Charles was the grandson of Maximilian through his first wife, Mary of Burgundy. Mary was heiress over the Netherlands, but had died young in 1482. Charles was born in Ghent in the Netherlands in 1500, inheriting the title when his father Philip died, also quite young, in 1506.

In 1556 Charles, who had also inherited the Spanish throne through his mother, Joanna, abdicated as King of Spain in favour of his son Philip II.

Some background. Charles's mother Joanna was the older sister of Catherine of Aragon, the first wife of King Henry VIII of England, the mother of Mary, a lady separated from her mother by her father when they both refused to acknowledge his second marriage.

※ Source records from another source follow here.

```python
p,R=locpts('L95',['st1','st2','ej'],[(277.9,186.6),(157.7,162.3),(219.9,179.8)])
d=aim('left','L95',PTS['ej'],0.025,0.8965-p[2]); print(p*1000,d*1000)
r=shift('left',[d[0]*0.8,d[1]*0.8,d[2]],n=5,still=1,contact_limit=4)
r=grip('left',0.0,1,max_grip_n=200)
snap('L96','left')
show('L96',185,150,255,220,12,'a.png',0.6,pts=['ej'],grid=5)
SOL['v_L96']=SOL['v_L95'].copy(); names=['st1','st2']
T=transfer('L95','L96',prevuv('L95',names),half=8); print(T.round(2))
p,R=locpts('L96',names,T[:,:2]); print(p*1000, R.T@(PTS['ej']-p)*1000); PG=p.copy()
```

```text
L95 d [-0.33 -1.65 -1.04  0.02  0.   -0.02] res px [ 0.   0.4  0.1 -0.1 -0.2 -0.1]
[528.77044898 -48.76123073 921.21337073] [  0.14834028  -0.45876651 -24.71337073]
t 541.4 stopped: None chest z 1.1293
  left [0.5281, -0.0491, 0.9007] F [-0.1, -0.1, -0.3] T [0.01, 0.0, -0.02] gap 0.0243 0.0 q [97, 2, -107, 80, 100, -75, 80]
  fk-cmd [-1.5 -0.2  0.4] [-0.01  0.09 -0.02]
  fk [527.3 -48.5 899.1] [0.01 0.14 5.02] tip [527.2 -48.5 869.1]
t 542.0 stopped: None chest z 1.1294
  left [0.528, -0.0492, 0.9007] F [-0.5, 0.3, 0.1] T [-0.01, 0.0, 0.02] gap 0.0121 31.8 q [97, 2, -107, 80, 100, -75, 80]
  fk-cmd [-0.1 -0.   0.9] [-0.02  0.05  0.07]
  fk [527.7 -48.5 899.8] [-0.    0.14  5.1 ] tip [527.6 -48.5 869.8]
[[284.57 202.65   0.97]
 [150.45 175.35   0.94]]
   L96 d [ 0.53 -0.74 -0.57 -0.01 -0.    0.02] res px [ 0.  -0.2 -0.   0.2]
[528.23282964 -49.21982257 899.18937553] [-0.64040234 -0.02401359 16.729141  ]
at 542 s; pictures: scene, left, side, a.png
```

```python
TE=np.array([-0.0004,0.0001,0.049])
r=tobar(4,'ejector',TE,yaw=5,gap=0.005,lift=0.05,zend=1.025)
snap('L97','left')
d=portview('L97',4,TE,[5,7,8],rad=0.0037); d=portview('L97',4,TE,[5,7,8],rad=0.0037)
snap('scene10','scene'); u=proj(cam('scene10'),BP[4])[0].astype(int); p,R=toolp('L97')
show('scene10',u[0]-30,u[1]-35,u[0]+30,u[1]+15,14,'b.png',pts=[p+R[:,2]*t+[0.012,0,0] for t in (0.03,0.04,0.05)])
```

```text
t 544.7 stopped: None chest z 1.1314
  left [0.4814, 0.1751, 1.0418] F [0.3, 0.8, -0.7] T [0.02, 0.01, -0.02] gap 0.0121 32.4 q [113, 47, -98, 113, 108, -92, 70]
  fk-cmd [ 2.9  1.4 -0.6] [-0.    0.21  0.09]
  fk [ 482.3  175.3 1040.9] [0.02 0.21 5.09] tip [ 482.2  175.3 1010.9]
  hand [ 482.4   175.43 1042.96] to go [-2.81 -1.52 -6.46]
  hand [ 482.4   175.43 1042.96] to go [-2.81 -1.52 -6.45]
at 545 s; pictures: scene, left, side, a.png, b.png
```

Charles's son Philip became famous for marrying this much older lady in 1554, a somewhat depressed lady whom he rarely saw, who never conceived (and who became infamous for executing 283 Protestant leaders, starting the mass executions during a false pregnancy in 1555). After Mary died in 1558, Philip proposed to her sister, now Queen Elizabeth, but nothing came of it. Later, he sent the Spanish Armada against England in 1588.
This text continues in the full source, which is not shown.